Esse processo já vem de longa data. Já no início dos anos 90, com o governo Collor, a classe empresarial brasileira havia optado claramente por entregar os destinos do país aos missionários do neoliberalismo, com suas crenças de que a liberalização dos mercados redução do estado iriam promover o desenvolvimento econômico. Os manuais do Banco Mundial e do FMI, sob a influência do “Consenso de Washington”, serviam como orientadores da burocracia responsável pela política econômica.

Nos governos de FHC, com o Plano Real, ao lado das medidas de estabilização dos preços, foram implementadas ações que fortaleceram a concentração bancária, privatizaram amplos setores produtivos, expandiram expressivamente a dívida pública e criaram o ambiente propício à expansão do capital financeiro, cuja essência se manifesta na extensão das diferentes formas de difusão dos instrumentos creditícios às famílias, às empresas e ao governo, sob o comando dos bancos e de outras instituições financeiras, como as bolsas de valores e empresas de seguro.

O resultado natural dessas mudanças é que os investimentos produtivos, aqueles que levam ao aumento da capacidade de produção, passaram a ser preteridos como forma de valorização do capital, pelos investimentos financeiros, que são meras formas de transferência de ativos financeiros entre os detentores de poupanças.

A política monetária, conduzida pelo Banco Central, fortemente influenciada pelo sistema financeiro, voltada para o controle das pressões inflacionárias, contribuiu fortemente para o desestímulo aos investimentos produtivos, na medida em que estabeleceu a taxa de juros básica da economia (SELIC), em termos reais, muito elevada.
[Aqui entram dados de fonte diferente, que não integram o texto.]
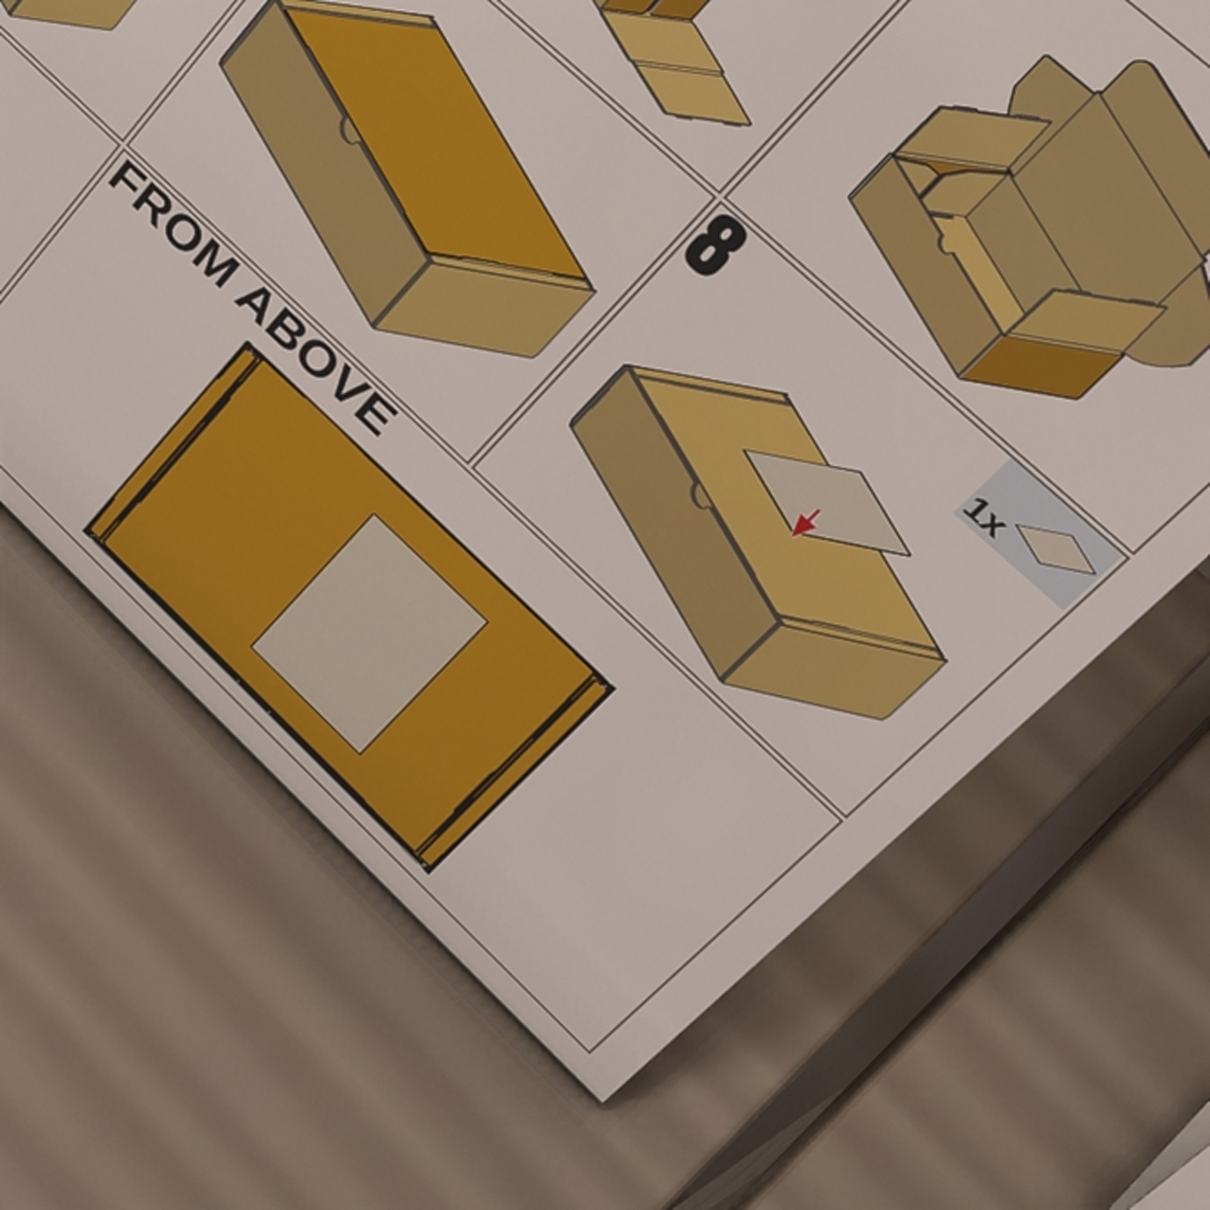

O processo de industrialização sofreu, desde então, um forte golpe derivado do aumento da competição externa e da falta de investimentos produtivos, na infraestrutura econômica e na própria indústria.

O aumento da integração da economia no comércio internacional passou a se dar pelo aproveitamento das vantagens comparativas possuídas pelo país na produção agropecuária, com o aumento na pauta de exportação dos produtos primários e de baixa tecnologia no espaço dos produtos de maior sofisticação tecnológica.

Os governos do PT, pouco alteraram esse quadro de perda de substância da estrutura produtiva do país, associado um processo precoce de desindustrialização, na medida em que em nada alteraram a política monetária e, até mesmo, reforçaram a tendência ao avanço do capital financeiro em detrimento do capital produtivo.

Países, como a China e a Coréia do Sul, souberam aproveitar o avanço da chamada “globalização” para consolidar seus processos de industrialização, com políticas econômicas que reforçaram os investimentos produtivos e favoreceram o desenvolvimento tecnológico interno.

Seria injusto afirmar que os governos do PT, não realizaram esforços para retomar o processo de industrialização. A expansão dos investimentos em empresas estatais, como as de produção de energia, a retomada dos investimentos na construção naval e a forte expansão dos financiamentos do BNDES, bem como os esforços de expansão da capacidade produtiva no Primeiro Governo Dilma com o que se convencionou chamar de “Nova Matriz Econômica”, são indicações claras da intenção de recuperar a importância dos investimentos produtivos.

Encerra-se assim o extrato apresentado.